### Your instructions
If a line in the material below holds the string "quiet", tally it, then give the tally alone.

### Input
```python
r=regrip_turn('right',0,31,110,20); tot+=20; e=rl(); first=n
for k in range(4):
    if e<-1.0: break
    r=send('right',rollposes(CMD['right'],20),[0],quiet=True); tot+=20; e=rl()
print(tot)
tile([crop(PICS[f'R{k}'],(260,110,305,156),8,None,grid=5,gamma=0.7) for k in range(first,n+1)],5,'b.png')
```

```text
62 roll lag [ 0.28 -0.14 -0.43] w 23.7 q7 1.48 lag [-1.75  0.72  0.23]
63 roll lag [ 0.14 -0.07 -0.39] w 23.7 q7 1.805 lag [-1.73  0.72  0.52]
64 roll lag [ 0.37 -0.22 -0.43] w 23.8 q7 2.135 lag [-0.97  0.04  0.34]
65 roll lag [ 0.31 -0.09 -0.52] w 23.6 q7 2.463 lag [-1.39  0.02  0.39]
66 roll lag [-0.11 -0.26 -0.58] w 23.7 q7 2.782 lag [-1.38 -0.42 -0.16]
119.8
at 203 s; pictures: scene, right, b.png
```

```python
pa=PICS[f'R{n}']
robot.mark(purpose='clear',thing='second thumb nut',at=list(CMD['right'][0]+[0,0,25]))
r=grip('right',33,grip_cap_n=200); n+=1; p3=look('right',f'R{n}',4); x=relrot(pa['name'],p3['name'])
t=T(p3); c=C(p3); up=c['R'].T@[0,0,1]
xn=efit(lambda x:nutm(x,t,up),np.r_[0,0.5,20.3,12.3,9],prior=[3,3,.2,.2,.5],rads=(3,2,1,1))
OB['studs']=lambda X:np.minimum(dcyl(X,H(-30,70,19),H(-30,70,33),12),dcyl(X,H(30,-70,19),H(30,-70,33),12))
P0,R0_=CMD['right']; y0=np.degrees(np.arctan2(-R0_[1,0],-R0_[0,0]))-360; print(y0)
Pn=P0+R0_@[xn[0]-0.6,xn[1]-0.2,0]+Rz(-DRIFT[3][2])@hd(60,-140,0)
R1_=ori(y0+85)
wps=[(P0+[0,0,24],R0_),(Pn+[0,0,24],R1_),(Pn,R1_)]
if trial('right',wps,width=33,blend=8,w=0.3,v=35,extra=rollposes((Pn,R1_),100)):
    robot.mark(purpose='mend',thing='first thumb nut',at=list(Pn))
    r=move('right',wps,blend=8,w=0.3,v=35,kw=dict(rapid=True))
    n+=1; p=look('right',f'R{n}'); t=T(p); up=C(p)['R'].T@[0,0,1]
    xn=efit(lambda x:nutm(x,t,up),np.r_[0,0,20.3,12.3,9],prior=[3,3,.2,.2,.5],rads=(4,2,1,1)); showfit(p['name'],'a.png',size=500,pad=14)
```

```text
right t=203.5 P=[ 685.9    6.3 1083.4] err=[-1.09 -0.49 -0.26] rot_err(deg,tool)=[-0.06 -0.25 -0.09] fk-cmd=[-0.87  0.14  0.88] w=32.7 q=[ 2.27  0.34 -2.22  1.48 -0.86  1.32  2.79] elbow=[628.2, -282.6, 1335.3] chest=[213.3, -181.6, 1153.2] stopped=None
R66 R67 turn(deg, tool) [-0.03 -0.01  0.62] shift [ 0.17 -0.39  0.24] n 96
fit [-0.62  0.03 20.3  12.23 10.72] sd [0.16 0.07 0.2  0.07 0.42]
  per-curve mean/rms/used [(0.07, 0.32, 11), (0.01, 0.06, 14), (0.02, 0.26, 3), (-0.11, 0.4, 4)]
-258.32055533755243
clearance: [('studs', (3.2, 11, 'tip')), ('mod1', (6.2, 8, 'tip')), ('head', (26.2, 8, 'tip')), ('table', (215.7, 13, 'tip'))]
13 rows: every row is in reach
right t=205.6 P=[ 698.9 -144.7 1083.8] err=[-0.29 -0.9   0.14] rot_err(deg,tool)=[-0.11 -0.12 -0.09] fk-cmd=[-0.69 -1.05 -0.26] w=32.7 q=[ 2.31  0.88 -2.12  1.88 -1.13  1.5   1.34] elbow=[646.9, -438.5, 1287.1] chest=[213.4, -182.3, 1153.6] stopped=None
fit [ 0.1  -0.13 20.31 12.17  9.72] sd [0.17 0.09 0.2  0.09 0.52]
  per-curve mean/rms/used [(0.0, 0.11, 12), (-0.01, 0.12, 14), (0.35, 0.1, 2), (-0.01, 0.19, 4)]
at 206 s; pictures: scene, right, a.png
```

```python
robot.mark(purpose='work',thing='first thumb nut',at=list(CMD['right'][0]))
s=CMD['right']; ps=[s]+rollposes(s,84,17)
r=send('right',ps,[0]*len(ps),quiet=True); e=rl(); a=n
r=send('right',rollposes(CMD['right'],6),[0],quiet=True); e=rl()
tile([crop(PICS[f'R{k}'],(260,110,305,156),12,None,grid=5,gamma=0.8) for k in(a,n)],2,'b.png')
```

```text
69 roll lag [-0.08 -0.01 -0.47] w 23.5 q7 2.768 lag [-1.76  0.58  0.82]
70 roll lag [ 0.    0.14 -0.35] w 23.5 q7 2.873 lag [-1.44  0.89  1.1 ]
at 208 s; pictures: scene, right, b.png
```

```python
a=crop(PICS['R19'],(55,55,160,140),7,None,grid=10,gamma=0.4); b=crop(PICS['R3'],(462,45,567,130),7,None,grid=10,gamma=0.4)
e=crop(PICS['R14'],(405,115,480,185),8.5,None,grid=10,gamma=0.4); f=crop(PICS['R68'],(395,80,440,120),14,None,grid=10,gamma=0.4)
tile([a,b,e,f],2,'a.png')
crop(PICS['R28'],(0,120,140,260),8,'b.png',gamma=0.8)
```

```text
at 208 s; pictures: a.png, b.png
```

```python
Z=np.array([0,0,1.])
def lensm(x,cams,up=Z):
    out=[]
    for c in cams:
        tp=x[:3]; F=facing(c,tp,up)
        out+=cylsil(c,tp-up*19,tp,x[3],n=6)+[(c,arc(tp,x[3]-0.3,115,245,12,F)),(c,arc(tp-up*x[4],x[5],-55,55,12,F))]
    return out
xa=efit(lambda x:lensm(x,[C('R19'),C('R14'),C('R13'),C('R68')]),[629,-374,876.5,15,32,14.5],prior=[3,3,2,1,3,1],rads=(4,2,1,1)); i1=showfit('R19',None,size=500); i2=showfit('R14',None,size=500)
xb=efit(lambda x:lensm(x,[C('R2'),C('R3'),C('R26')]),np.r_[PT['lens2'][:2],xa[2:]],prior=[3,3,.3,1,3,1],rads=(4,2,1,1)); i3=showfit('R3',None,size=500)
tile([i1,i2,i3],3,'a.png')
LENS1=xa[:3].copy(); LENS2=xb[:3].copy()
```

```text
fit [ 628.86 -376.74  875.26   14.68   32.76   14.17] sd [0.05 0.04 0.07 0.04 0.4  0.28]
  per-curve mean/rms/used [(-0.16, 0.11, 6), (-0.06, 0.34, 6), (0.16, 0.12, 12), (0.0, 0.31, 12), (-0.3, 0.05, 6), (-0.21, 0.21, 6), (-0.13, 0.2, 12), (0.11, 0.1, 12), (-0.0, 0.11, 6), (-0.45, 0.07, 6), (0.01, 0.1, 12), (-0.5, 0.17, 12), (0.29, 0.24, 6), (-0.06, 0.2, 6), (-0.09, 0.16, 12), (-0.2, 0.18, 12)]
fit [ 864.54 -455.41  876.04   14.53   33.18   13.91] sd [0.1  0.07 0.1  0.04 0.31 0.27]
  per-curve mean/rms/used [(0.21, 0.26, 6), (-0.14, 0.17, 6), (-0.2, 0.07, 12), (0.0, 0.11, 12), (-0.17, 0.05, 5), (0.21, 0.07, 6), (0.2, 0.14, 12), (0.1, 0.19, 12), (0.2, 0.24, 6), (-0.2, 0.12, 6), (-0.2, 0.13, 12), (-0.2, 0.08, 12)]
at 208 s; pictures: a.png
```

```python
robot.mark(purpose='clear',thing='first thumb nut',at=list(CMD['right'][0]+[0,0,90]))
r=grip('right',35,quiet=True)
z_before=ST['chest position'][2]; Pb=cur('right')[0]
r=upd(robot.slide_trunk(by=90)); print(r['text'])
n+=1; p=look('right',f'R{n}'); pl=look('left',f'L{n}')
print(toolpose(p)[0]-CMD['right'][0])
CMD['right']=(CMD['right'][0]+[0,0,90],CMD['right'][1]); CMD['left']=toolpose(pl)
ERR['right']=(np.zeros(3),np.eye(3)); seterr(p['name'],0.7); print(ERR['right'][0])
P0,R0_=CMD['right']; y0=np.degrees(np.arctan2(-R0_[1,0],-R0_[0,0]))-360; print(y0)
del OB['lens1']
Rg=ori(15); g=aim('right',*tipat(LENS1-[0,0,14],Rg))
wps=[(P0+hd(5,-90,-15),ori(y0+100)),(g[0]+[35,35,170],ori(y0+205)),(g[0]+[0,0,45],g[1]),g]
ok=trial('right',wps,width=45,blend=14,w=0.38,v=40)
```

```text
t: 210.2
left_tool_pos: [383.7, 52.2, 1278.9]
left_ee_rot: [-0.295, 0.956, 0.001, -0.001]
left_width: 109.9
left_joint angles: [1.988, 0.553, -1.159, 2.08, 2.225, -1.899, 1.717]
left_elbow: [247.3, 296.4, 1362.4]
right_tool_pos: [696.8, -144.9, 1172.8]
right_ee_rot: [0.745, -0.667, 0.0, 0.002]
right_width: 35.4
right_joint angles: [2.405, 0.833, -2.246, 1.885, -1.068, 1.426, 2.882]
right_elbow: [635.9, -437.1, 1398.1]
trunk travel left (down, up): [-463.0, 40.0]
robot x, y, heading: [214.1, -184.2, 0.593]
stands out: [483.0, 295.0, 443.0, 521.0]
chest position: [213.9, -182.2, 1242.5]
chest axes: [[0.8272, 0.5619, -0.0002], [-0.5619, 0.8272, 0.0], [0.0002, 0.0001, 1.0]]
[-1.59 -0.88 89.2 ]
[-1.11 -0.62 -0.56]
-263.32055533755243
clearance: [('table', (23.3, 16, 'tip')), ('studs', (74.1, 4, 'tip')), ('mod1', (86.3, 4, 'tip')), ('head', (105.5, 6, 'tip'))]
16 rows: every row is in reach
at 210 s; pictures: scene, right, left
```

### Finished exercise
4